El antes y el después de la esterilización de tu gatita


El antes y el después de la esterilización de tu gatita

Quien ha vivido con una gata no esterilizada sabe que aproximadamente entre febrero y setiembre su comportamiento sufre cambios cíclicos marcados. Si la gata no se puede aparear, cada 21-29 días se vuelve más cariñosa, se frota a menudo con la cabeza en los objetos de la casa, marca con orina y emite una vocalización característica. Es una especie de aullido monótono que sirve para llamar al macho y que puede durar hasta 3 minutos seguidos. Algunas gatas lo repiten varias veces al día provocando la desesperación de muchos propietarios y vecinos. Estos comportamientos suelen durar 11-17 días, seguidos de unos días de descanso y luego la gata empieza otra vez a buscar machos. El ciclo se repite hasta que llega el final de setiembre y la gata entra en una fase de reposo sexual. Hay mucha variación en la duración de las fases del ciclo sexual de la gata y en la duración de la estación reproductiva. Esta variedad depende de factores individuales y ambientales. Por ejemplo, se ha observado que las gatas de raza Siamés pueden ser activas sexualmente a lo largo de todo el año y que, en climas cálidos, algunas gatas tienen el ciclo sexual desde enero hasta noviembre, con un breve descanso antes de empezar la siguiente estación reproductiva.

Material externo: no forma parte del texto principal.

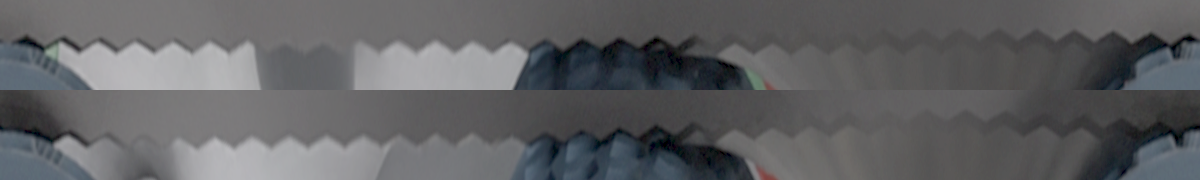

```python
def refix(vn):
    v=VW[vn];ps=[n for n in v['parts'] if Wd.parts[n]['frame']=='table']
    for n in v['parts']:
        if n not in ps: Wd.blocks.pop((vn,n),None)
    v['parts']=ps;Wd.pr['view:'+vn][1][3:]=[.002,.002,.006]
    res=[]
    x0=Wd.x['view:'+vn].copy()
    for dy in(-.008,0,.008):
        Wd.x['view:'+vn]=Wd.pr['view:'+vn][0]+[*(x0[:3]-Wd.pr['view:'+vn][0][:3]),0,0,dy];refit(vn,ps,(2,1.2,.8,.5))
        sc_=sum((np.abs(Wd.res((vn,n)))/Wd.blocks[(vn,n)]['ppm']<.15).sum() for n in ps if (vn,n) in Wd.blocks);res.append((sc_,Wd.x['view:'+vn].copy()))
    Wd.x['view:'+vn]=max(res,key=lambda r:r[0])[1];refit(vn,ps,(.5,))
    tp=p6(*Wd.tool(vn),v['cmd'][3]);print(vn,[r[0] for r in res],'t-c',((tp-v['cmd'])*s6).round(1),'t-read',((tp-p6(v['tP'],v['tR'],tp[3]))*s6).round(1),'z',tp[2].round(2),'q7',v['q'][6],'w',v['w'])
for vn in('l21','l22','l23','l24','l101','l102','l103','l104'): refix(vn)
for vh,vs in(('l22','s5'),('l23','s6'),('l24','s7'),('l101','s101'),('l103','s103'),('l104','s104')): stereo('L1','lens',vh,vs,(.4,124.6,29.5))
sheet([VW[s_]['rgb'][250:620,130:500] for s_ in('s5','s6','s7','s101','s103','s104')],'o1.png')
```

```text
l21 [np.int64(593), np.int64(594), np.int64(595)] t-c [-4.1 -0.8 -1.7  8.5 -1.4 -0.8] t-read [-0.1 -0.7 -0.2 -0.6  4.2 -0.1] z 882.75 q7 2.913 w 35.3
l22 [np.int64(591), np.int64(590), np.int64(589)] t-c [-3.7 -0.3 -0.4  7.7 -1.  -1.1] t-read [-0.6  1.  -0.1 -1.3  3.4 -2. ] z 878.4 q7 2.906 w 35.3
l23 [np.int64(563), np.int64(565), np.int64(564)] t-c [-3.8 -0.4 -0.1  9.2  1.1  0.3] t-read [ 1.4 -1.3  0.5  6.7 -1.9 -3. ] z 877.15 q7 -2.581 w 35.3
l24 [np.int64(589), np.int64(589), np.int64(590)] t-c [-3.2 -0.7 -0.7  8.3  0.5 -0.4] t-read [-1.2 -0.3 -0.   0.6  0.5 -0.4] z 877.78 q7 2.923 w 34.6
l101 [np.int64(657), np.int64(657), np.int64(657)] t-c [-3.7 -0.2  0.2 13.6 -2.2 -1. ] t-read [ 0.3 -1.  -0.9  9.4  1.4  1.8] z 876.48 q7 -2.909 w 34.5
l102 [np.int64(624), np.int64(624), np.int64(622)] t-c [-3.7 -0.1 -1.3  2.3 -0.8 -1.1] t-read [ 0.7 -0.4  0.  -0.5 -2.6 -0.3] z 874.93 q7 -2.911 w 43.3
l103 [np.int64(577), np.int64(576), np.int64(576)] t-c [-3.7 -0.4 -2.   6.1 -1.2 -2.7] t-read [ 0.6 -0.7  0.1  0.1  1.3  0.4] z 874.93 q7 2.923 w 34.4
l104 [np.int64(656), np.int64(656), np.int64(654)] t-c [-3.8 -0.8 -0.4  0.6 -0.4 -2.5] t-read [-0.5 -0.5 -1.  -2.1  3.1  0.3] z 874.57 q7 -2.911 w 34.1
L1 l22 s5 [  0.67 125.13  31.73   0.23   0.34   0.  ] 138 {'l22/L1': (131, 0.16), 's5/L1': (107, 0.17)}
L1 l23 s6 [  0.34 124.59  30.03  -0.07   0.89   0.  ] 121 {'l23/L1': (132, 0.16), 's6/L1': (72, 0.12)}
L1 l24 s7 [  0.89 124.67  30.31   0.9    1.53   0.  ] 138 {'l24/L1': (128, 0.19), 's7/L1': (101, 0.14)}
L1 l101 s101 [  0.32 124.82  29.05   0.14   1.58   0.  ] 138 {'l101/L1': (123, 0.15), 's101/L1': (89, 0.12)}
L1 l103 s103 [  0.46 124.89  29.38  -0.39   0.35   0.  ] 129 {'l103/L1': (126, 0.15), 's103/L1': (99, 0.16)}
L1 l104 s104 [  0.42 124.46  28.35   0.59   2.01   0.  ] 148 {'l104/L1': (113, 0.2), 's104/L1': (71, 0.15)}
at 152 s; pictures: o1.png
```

Algunos propietarios encuentran molestas algunas conductas sexuales de la gata y recurren a la esterilización para reducirlas. Con la esterilización se suelen extirpar útero y ovarios (ovario histerectomía) y, como resultado, desaparece por completo la conducta sexual, junto al marcaje con orina con función sexual y a las vocalizaciones utilizadas para atraer al macho. En las gatas callejeras, la esterilización parece reducir también el nivel de agresividad hacia los otros gatos. Exceptuando estos cambios, las gatas esterilizadas son muy parecidas a las gatas enteras con respecto al nivel de actividad, tendencia a jugar, excitabilidad y vocalizaciones.

La esterilización es una cirugía que provoca cambios evidentes en el comportamiento sexual, pero no altera la personalidad de la gata que sigue siendo la misma de siempre.

Como ves, más allá de evitar el embarazo no deseado de tu gata, la esterilización contribuye a que tenga un buen comportamiento y elimina todos los molestos síntomas propios del celo, mejorando así su calidad de vida.